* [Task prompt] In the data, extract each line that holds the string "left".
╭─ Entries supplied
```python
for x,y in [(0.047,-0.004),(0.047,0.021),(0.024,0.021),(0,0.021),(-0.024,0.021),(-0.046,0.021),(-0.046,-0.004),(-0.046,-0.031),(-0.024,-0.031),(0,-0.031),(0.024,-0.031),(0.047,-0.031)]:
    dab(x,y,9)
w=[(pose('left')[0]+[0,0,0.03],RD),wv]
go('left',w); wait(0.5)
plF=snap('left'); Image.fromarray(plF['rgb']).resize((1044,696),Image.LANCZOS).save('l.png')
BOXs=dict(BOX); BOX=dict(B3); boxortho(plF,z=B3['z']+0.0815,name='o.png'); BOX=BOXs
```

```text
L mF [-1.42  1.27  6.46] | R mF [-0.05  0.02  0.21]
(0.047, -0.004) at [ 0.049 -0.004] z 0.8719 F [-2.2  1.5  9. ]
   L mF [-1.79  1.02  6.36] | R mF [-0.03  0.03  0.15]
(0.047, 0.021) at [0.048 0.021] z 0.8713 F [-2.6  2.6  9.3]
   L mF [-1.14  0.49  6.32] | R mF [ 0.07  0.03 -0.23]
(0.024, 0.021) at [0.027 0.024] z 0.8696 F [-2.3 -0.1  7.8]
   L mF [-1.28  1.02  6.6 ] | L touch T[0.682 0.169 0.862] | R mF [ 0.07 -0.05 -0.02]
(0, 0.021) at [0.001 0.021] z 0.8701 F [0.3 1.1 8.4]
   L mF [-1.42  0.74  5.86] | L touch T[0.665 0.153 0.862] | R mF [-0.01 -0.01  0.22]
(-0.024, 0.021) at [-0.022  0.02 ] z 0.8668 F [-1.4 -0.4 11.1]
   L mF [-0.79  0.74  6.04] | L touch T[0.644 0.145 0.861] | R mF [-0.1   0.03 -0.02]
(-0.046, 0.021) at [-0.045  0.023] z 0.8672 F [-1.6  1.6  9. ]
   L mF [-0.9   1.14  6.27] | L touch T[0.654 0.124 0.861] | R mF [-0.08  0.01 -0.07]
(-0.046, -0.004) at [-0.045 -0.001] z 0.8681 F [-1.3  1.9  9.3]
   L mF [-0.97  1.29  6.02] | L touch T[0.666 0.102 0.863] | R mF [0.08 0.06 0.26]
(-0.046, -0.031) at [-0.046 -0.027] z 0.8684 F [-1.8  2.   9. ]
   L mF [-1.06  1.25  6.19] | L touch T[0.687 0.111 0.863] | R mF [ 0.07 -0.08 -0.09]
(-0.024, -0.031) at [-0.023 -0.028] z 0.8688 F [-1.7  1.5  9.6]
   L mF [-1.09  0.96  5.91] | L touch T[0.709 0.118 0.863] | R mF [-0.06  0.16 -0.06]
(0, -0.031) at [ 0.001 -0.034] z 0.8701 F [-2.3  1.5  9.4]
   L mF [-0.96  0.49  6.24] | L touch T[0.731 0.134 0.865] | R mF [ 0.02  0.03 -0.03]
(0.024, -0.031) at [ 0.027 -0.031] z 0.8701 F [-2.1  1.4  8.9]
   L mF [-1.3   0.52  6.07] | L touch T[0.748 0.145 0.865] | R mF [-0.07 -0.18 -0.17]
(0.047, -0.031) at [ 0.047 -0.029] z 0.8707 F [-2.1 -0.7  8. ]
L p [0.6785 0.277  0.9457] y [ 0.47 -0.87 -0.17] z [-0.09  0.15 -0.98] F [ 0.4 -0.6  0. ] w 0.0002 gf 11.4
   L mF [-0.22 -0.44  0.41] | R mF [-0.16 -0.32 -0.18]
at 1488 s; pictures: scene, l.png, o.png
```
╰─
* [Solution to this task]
w=[(pose('left')[0]+[0,0,0.03],RD),wv]
go('left',w); wait(0.5)
plF=snap('left'); Image.fromarray(plF['rgb']).resize((1044,696),Image.LANCZOS).save('l.png')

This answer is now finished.